Responding to The Guardian’s recent article After the deluge, a sodden Cumbria begins to clear up
It occurred to me that the flood is not really the worst of it. After the cameras have gone, after the politicians have had their photo opportunity, after the waters (both real and metaphorical) have receded, you are left with one big mess to clear up. As always, you will have to do this yourself. All the political promises and commitments will disintegrate as soon as the publicity opportunity presented by your misfortune has passed.
As a victim of the 2007 floods (I live near Upton Upon Severn, Worcs) I am afraid to tell flood victims that their troubles are only just beginning.
For a couple of weeks, your towns will be filled with satellite dished transit vans and Ugg wearing radio and TV types hugging their North Face Jackets and sipping paper cups of tea between 30 second ‘live reports’ where they talk of ‘carnage strewn streets’ and other sound-bitten nonsense in front of tightly cut shots of the biggest puddle they can find.
For the first time in living memory you will see a recognisable politician or two: Gordon Brown and David Cameron will both turn up wearing their concerned faces and suggest everything from money to action but promise only to review things and report at some undefined point in the future. And then as soon as a cat gets run over outside Parliament, they will be gone and onto the next photo opportunity. In the next couple of months Kate Silverton (or similar) will show up and do an environment special for TV. In about six months Prince Charles will fly in and shake your hand. All of them will be doing it to fulfil their own remit and agendas. Strangely it won’t do you any good at all.
You will be left with a big mess, ruined houses, cowboy builders moving into your area and insurance companies. It took us eight months to get Zurich Insurance to even respond to our calls. They sent some loss adjusters round from time to time who started by throwing all our belongings away and variously described our situation as “a bit of DIY” through periodic derisory “final settlement offers” of £20k, then £25k and so it incrementally crept. The process slowly marches with infuriating inertia designed to make you desperate. If you snap and shout they offer you a few grand hoping you will take it so that they can kill off the file on their desks. To put it into perspective, they were trying to settle our case for £100,000 less than it cost to repair the property – and it took them over a year to get even that far. We were left entirely to own devices, we were taken for a ride by builder and engineers and all with the insurance industry nowhere to be seen. We were out of our house for two years, only moving back in in June this year. The bill ended up being £120k – all of it hard fought miles for us and achieved in spite of the insurance company, certainly not with their help.
At some point, you will be subjected to skewed research exercises asking all the wrong questions. The research will all be designed to conclude that you actually need something cheap like better flood warnings when everyone else knows that you need serious investment in flood defenses.
You will spend months and years living in holiday flats and other temporary accommodation.
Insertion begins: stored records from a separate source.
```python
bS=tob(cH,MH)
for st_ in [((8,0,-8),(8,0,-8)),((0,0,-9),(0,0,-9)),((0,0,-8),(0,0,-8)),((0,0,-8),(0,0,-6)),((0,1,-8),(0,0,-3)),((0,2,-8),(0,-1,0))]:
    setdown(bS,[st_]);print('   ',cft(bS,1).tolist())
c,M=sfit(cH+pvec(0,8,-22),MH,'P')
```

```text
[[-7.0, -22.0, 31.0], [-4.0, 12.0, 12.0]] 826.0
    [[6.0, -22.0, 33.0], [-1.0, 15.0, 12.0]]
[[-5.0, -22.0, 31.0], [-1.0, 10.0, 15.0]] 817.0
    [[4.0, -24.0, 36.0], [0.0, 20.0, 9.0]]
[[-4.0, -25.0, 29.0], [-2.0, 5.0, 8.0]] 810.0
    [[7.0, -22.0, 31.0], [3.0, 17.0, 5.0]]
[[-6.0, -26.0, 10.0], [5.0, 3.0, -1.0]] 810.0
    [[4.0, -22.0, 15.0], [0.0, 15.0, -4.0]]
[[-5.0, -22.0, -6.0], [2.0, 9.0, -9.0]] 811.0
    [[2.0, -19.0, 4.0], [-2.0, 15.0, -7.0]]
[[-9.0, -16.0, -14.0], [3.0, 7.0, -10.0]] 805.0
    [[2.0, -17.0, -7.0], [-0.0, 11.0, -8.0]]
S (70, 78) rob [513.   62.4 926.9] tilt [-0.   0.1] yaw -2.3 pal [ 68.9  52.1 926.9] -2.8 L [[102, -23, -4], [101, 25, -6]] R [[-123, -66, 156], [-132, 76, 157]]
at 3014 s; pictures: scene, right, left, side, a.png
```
Your childrens’ right to attend local schools will then come under threat, you will never receive complete compensation for all you have lost and when it is all behind you, you will not be able to sell your house.
If you are a victim of this flood, this is probably not what you want to hear, but you might as well hear it from someone who has been through it rather than any number of people who don’t know what they are talking about and feel that now would be a good to time to tell you how you are feeling, what you should do, where you should live and why it’s all your fault for living on a flood plain – Even if you haven’t personally been flooded, try selling your house and moving now your area is blighted by flood publicity.
Dave you are so right about what is so wrong. We are a first world nation and we don’t even help our own, they don’t even help us to help ourselve. A poignant view that I hope gets more airing and discussion. You should take it to the Beeb.
Best Fi
This is absolutely the case. Spot on.
As a fellow flood victim, the problems don’t go away when the water does.